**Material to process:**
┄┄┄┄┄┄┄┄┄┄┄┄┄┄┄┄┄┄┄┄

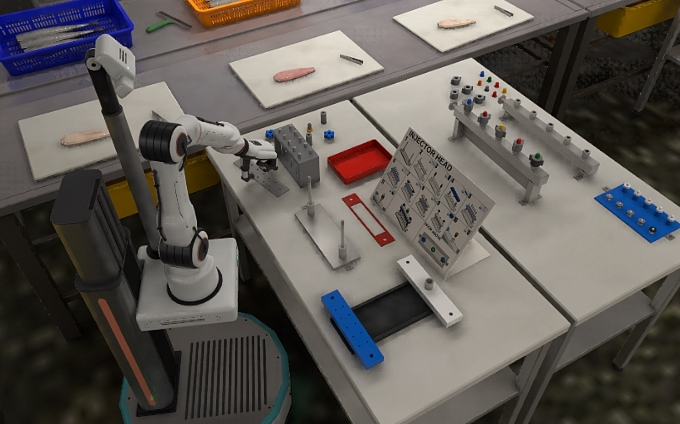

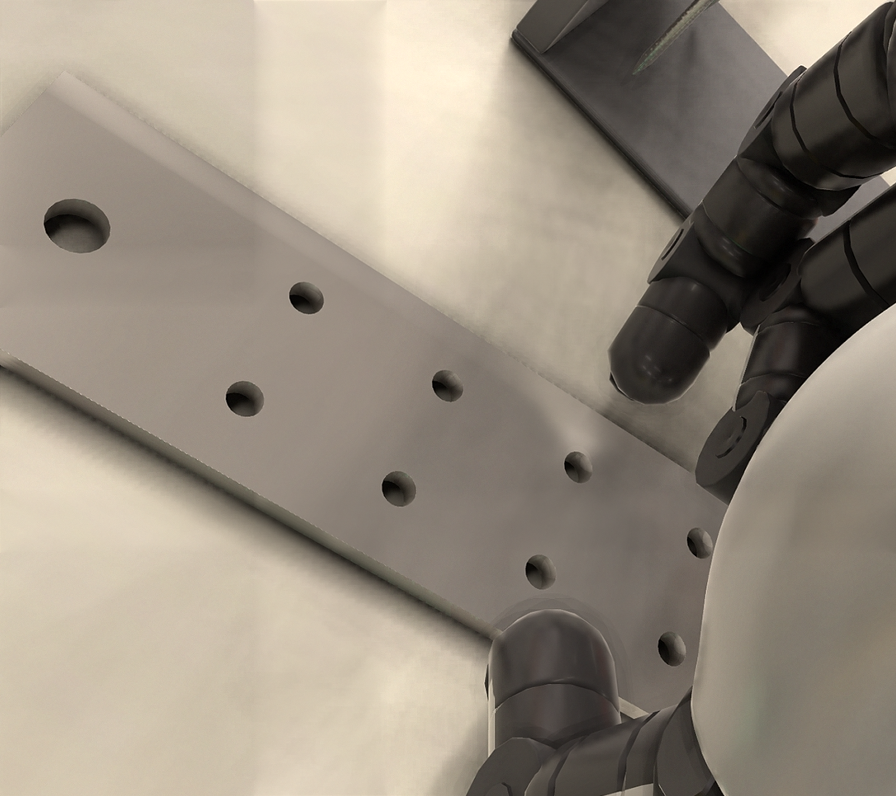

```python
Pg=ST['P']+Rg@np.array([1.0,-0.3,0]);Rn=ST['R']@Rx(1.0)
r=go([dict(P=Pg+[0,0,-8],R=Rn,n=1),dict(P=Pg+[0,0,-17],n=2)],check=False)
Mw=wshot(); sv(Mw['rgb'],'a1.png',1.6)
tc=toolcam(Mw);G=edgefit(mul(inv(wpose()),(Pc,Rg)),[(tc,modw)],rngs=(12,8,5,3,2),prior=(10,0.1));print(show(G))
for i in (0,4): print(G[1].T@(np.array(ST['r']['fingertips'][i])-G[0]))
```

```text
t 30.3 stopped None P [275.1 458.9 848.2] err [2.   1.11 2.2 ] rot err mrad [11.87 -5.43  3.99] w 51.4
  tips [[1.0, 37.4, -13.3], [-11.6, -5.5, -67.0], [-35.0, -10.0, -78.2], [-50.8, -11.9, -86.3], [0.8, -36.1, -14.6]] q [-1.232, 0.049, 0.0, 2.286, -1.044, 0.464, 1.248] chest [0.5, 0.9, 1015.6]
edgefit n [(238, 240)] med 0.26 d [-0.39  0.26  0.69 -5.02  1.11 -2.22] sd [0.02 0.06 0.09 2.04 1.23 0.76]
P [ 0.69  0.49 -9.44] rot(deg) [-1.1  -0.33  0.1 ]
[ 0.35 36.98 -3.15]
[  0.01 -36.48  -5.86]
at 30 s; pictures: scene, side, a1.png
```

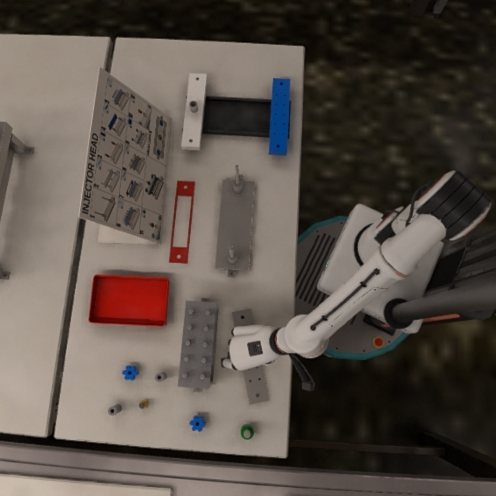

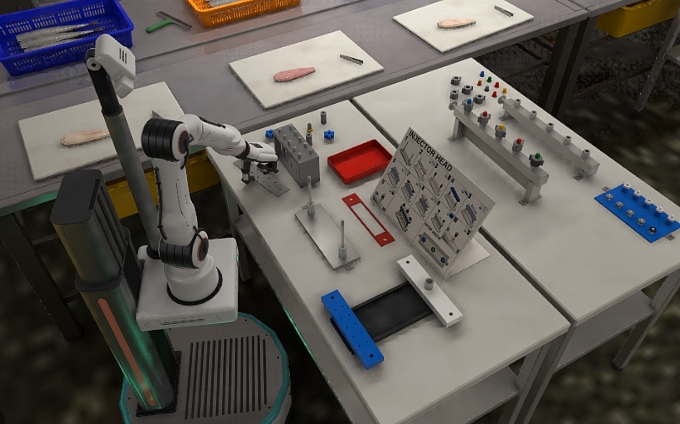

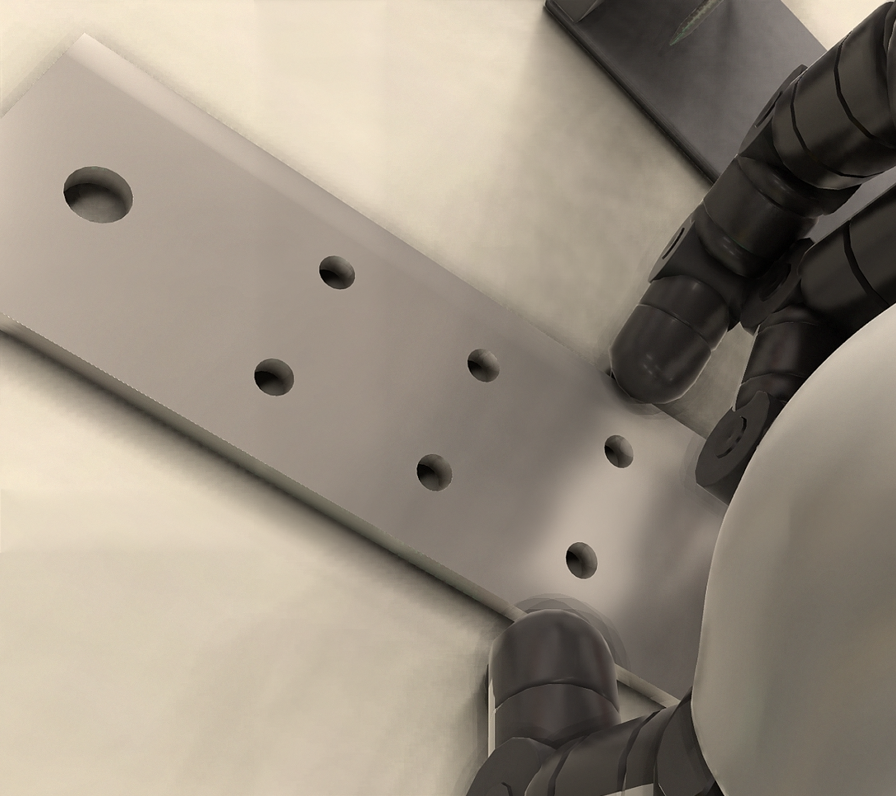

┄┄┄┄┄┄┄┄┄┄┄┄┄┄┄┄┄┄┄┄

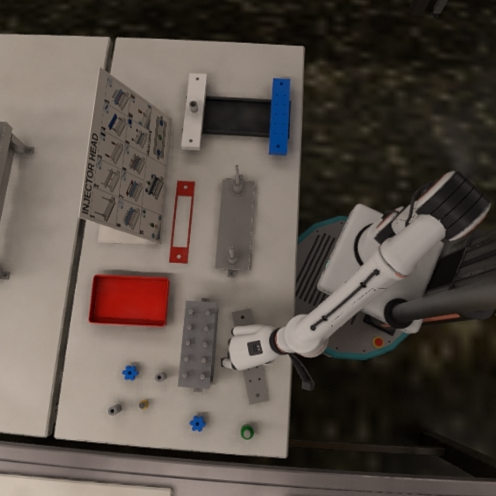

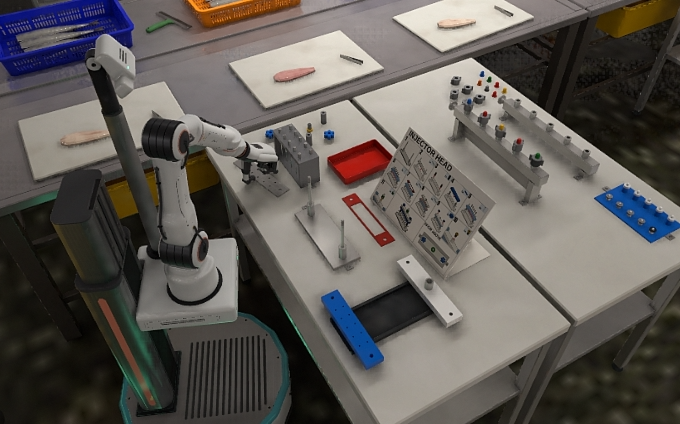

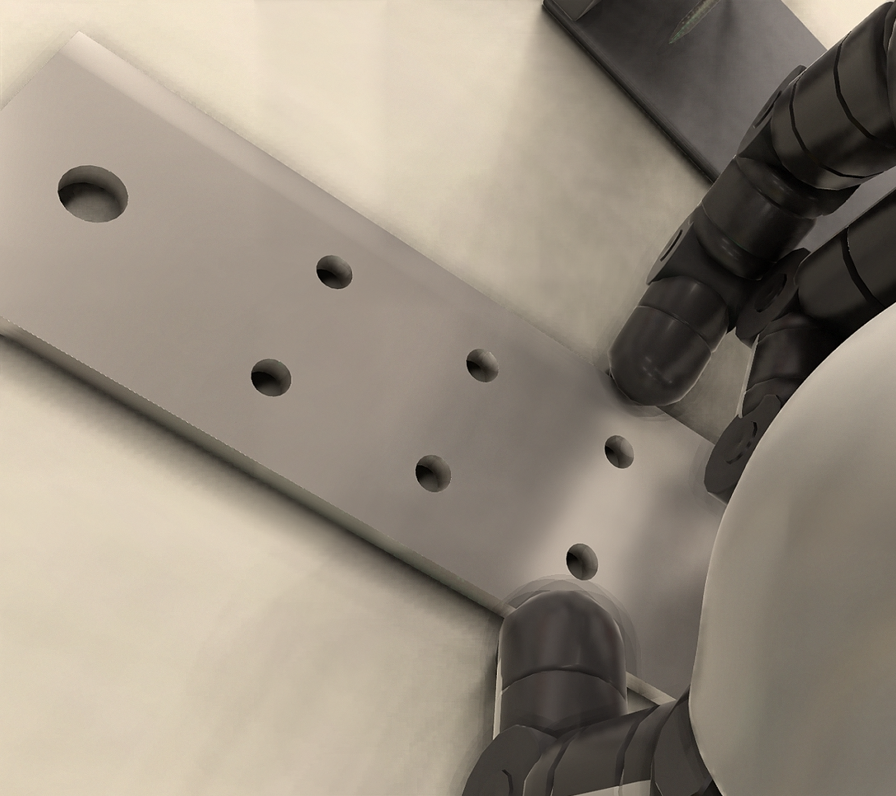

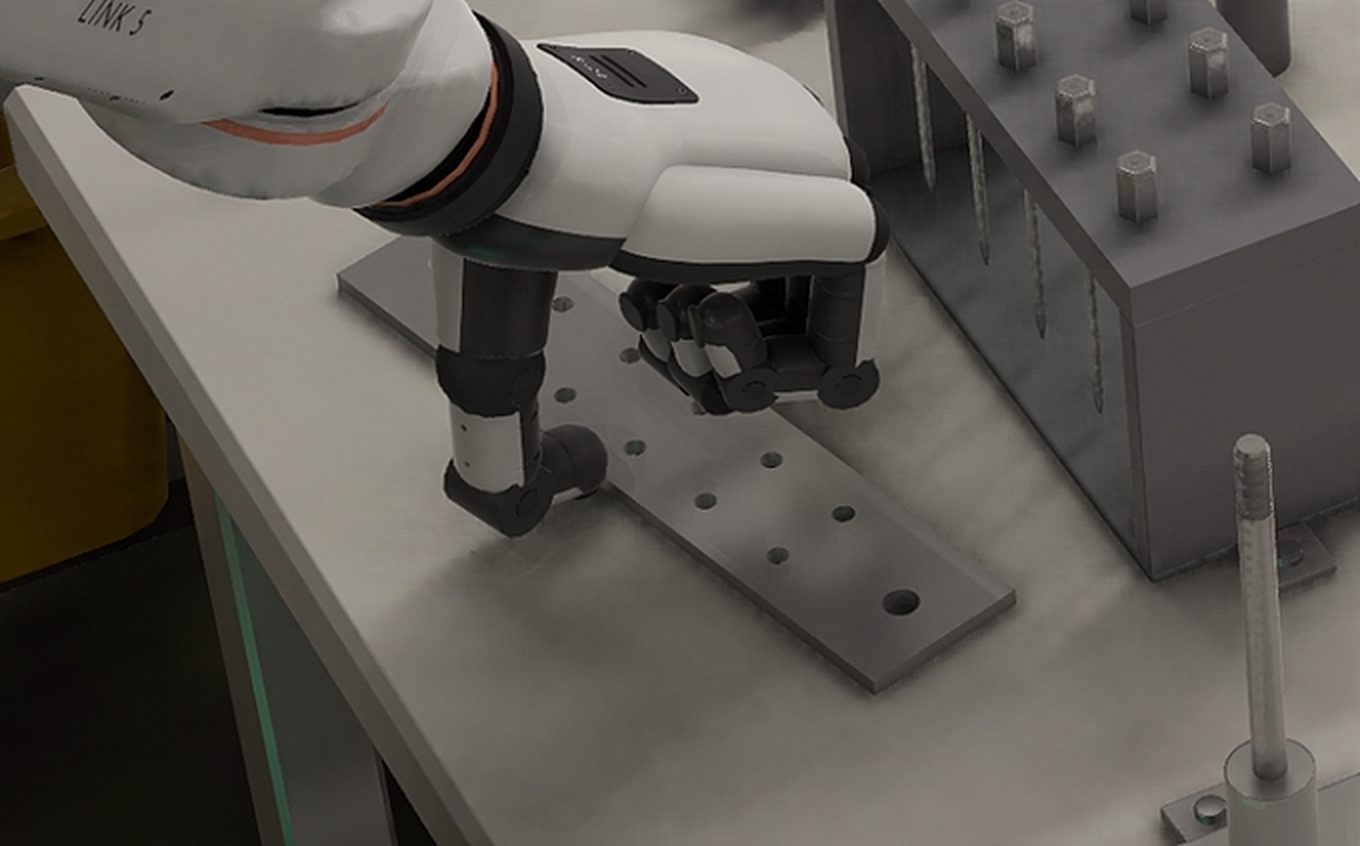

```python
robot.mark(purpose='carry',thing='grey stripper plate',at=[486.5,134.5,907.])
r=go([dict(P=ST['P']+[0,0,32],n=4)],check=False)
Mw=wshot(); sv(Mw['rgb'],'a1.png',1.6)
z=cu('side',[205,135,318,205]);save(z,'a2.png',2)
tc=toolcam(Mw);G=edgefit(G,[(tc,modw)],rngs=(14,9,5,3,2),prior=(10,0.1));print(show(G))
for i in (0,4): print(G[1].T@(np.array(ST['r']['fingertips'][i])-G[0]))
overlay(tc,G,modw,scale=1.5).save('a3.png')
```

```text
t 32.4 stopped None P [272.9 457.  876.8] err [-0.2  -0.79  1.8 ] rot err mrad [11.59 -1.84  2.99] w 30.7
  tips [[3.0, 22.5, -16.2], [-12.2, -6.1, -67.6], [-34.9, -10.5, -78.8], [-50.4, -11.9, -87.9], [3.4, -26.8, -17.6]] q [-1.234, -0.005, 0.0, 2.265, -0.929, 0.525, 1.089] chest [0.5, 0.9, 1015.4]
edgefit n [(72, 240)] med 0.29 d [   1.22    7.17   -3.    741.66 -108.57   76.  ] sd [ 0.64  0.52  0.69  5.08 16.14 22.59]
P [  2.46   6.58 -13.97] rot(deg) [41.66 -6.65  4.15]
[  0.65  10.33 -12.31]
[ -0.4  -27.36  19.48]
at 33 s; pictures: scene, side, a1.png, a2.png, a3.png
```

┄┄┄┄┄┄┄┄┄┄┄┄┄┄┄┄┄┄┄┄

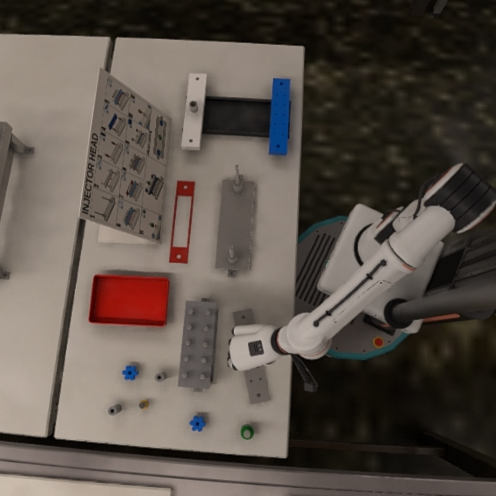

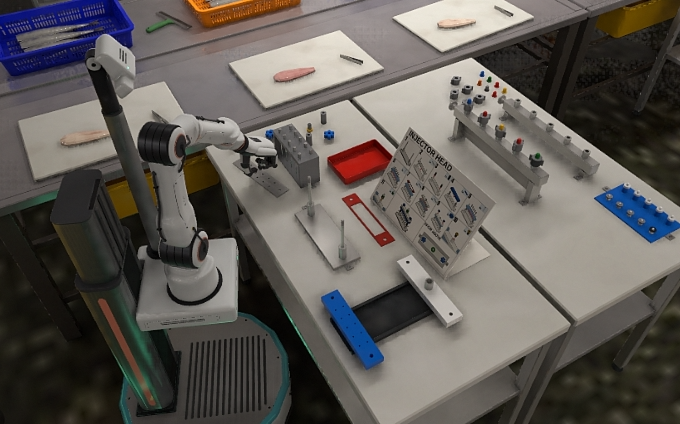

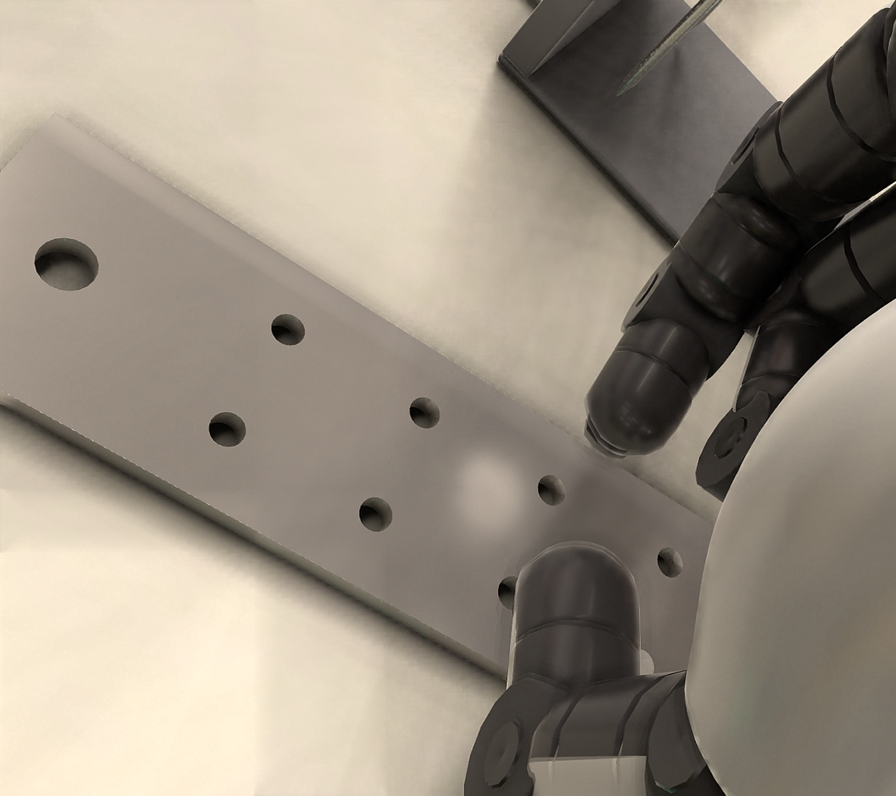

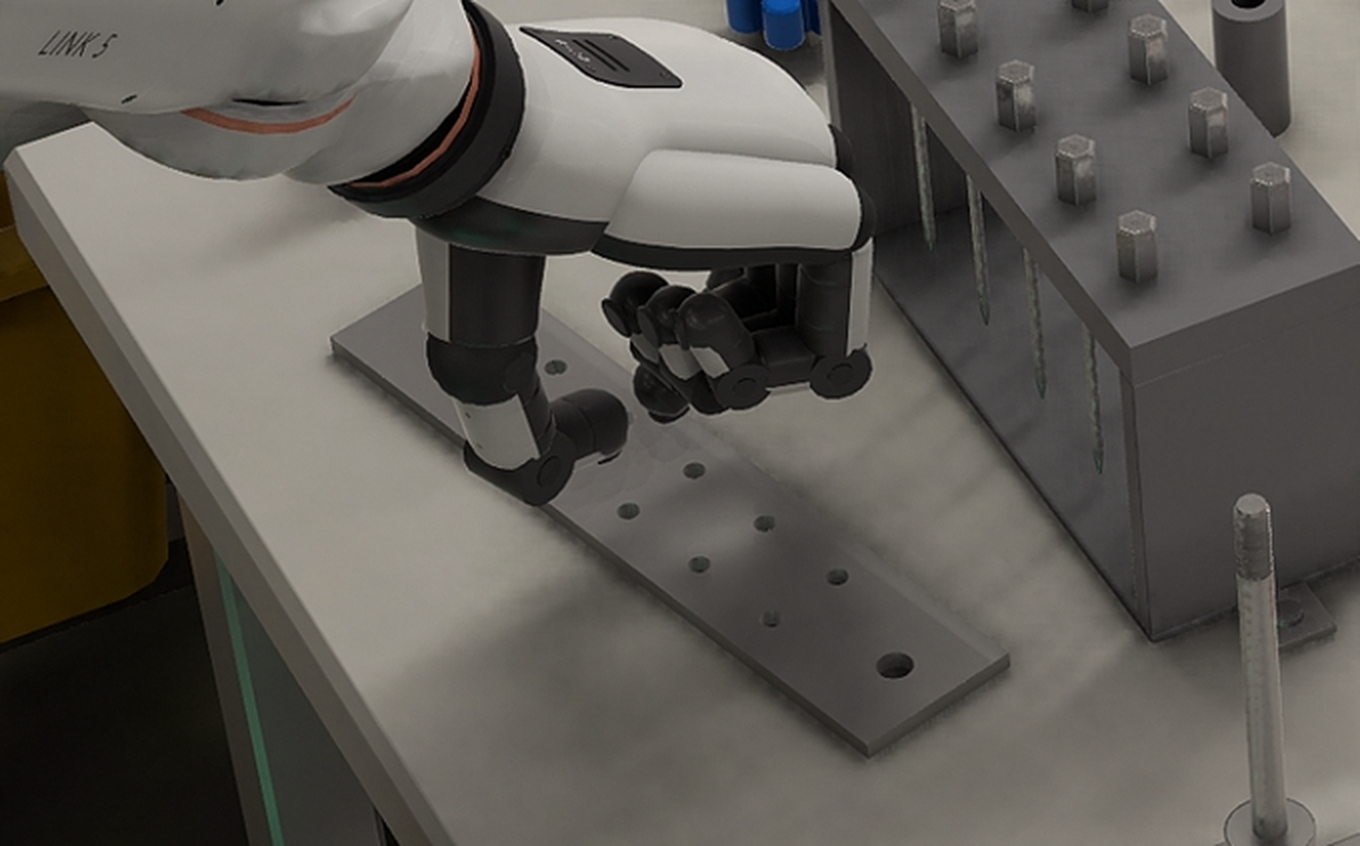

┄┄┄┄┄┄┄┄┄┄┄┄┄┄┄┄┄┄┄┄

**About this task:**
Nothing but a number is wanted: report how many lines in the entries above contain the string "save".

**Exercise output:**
2